La SA Allianz IARD succombe partiellement dans ses prétentions et supportera la charge des entiers dépens d'appel.
L'équité commande d'allouer à M. [K] [G] une indemnité de 2.000,00 € (deux mille euros) au titre des frais irrépétibles exposés devant la cour.
PAR CES MOTIFS
La Cour,
Confirme le jugement entrepris,
- hormis au titre de l'incidence professionnelle et
- hormis sur le montant de l'indemnisation de la victime et les sommes lui revenant.
Statuant à nouveau sur les points infirmés et y ajoutant,
Évalue le préjudice corporel de M. [K] [G] à la somme de 46.831,33 € (quarante six mille huit cent trente et un euros et trente trois cents).
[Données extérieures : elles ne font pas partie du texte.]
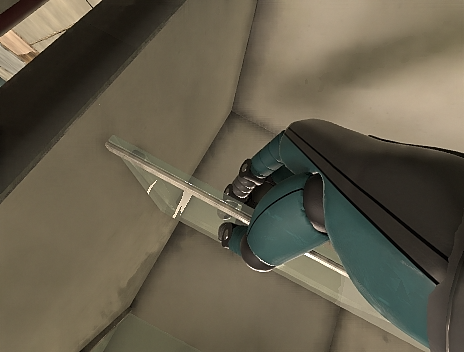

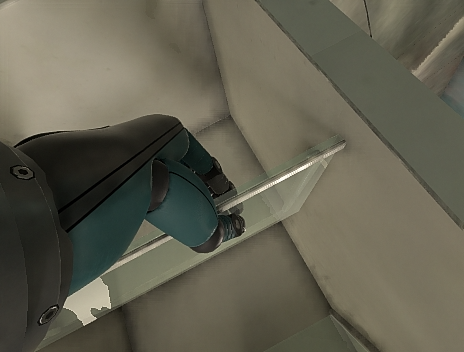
Condamne la SA Allianz IARD à payer à M. [K] [G] la somme de 29.653,36 € (vingt neuf mille six cent cinquante trois euros et trente six cents), après imputation des débours définitifs de la caisse nationale militaire de la sécurité sociale, et de la somme de 16.200,00 € (seize mille deux cents euros) déjà réglée à titre provisionnel.
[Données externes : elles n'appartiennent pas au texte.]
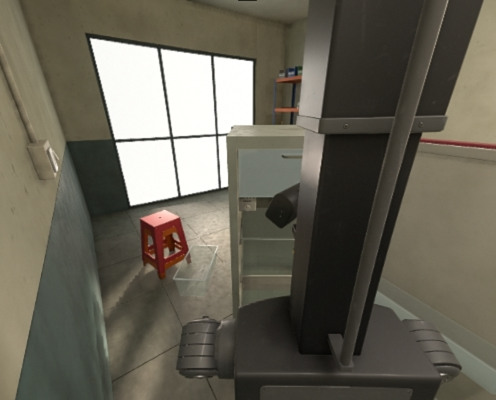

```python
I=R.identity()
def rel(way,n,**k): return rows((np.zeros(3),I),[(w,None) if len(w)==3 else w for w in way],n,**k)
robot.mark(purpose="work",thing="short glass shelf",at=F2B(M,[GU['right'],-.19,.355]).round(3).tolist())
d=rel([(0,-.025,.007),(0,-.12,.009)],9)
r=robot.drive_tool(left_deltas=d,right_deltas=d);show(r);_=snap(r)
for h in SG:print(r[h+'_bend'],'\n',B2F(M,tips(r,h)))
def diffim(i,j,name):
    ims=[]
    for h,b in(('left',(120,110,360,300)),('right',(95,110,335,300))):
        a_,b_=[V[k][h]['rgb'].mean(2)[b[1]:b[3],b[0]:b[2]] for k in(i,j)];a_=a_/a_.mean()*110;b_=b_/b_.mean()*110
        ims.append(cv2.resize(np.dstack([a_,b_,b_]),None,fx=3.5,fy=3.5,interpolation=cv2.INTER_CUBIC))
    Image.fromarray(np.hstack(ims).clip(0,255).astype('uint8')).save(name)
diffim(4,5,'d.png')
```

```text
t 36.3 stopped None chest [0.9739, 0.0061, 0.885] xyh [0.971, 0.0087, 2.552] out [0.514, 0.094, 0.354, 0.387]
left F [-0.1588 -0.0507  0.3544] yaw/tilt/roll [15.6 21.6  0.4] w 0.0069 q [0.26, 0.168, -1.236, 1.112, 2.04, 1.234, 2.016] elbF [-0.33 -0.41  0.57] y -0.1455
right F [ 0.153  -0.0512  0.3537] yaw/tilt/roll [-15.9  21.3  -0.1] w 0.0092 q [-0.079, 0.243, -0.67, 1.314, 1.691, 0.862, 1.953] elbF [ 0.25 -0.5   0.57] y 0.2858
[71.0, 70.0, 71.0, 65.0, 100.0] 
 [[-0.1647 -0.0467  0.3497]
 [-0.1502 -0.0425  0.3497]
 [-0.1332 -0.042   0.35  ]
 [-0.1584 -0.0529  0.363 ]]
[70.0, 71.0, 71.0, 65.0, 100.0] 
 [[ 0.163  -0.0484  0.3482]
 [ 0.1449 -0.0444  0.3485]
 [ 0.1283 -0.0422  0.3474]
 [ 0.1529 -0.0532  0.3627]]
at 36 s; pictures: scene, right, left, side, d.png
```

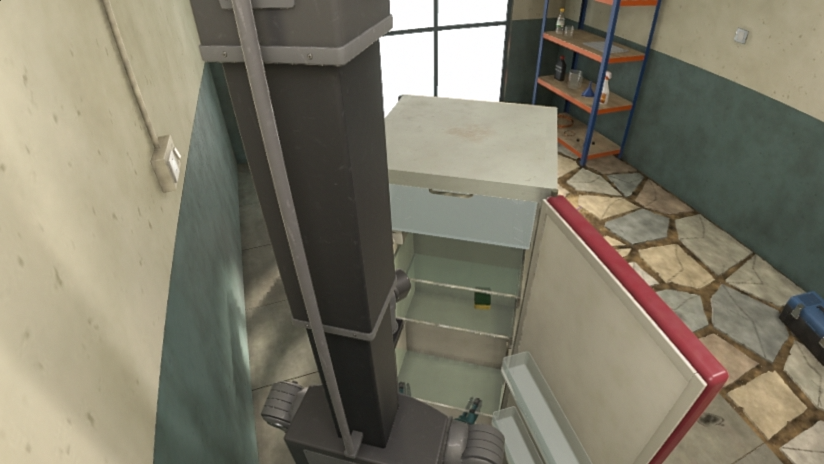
Dit que la somme de 29.653,36 € (vingt neuf mille six cent cinquante trois euros et trente six cents) portera intérêts au taux légal sur la somme de 14.653,36 € (quatorze mille six cent cinquante trois euros et trente six cents) à compter du 09/12/2019, et à compter de la date du prononcé du présent arrêt, pour le surplus des sommes dues.
Condamne la SA Allianz IARD à payer à M. [K] [G] la somme de 2.000,00 € (deux mille euros) sur le fondement de l'article 700 du code de procédure civile, au titre des frais irrépétibles qu'il a exposés en cause d'appel.
Condamne la SA Allianz IARD au paiement des dépens de l'appel qui seront recouvrés conformément aux dispositions de l'article 699 du code de procédure civile.